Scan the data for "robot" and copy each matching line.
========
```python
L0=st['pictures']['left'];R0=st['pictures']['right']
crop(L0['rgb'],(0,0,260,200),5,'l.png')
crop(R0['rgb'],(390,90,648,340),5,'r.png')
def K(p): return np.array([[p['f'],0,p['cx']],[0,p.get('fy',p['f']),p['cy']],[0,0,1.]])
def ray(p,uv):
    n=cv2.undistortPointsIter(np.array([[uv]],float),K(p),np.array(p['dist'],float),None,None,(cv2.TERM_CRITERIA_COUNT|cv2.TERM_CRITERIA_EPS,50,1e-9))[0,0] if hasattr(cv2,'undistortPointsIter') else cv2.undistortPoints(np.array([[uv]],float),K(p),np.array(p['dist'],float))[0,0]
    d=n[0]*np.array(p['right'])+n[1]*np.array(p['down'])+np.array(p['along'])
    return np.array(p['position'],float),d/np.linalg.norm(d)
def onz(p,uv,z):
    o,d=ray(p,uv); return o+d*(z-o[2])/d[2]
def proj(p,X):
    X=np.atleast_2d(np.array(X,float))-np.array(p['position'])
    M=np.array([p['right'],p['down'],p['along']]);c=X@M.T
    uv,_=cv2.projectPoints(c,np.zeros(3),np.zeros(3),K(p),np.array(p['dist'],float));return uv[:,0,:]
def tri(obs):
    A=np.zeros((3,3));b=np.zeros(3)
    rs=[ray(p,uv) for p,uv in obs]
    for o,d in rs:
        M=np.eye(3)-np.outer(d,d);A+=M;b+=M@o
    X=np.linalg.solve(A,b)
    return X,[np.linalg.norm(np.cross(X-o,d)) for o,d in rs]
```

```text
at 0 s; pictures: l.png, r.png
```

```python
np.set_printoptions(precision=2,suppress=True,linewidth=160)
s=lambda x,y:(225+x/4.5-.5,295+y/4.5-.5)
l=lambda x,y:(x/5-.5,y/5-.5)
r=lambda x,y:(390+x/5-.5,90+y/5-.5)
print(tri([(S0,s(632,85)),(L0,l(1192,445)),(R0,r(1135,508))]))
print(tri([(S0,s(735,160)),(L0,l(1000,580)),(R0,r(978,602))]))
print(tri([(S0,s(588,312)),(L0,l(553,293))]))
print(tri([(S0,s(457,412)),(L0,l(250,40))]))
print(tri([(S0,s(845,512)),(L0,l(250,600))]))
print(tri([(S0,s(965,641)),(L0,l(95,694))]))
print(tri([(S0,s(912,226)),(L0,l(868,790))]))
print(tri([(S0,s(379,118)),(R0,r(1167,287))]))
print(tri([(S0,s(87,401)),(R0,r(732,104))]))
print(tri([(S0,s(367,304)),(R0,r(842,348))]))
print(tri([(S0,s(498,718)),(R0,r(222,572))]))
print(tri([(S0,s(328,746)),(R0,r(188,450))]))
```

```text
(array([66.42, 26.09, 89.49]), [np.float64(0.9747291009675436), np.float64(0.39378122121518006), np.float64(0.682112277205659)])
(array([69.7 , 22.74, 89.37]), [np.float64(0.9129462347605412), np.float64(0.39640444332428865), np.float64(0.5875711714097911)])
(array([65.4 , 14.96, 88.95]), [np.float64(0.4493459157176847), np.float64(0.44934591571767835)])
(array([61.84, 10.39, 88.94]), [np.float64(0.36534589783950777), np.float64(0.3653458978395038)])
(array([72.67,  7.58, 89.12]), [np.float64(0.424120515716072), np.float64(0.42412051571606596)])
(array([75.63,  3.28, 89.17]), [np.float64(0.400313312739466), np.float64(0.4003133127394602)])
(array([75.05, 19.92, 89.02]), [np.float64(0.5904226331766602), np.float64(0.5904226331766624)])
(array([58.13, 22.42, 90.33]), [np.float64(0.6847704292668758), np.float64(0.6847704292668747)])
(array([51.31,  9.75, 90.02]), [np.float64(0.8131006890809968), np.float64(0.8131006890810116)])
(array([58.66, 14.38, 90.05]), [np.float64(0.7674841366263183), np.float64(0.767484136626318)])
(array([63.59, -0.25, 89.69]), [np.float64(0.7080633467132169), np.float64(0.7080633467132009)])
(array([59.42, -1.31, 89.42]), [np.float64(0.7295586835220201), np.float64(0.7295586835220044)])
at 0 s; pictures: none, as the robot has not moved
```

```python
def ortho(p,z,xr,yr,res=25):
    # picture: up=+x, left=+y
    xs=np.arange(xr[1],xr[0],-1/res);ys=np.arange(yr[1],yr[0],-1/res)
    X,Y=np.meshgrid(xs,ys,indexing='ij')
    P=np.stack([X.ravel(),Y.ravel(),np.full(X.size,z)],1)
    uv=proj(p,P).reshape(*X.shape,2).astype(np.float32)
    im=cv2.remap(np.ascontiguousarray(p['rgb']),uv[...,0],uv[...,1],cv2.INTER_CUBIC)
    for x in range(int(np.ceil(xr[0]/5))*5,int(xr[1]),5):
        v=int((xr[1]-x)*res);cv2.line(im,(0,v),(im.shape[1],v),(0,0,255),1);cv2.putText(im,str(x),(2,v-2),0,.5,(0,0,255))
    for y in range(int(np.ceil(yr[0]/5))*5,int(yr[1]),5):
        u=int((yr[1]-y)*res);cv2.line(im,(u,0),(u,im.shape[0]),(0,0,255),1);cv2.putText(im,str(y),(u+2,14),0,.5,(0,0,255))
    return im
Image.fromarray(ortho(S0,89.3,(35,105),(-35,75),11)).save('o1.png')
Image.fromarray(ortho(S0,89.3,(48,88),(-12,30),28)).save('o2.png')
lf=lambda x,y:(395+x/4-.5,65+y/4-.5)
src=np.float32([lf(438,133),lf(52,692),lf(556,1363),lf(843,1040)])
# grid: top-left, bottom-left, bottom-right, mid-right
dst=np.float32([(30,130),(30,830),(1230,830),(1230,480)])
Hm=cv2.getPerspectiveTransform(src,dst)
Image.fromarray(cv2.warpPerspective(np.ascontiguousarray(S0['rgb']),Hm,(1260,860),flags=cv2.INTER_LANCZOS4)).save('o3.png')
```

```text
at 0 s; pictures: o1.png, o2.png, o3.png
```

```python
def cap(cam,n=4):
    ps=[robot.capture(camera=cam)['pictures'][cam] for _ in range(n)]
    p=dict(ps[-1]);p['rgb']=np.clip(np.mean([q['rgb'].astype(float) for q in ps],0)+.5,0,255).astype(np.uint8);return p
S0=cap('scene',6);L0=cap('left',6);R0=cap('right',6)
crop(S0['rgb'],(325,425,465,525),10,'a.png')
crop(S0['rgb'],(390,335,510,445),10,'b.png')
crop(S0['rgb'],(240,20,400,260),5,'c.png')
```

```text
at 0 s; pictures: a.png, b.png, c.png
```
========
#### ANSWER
at 0 s; pictures: none, as the robot has not moved
    ps=[robot.capture(camera=cam)['pictures'][cam] for _ in range(n)]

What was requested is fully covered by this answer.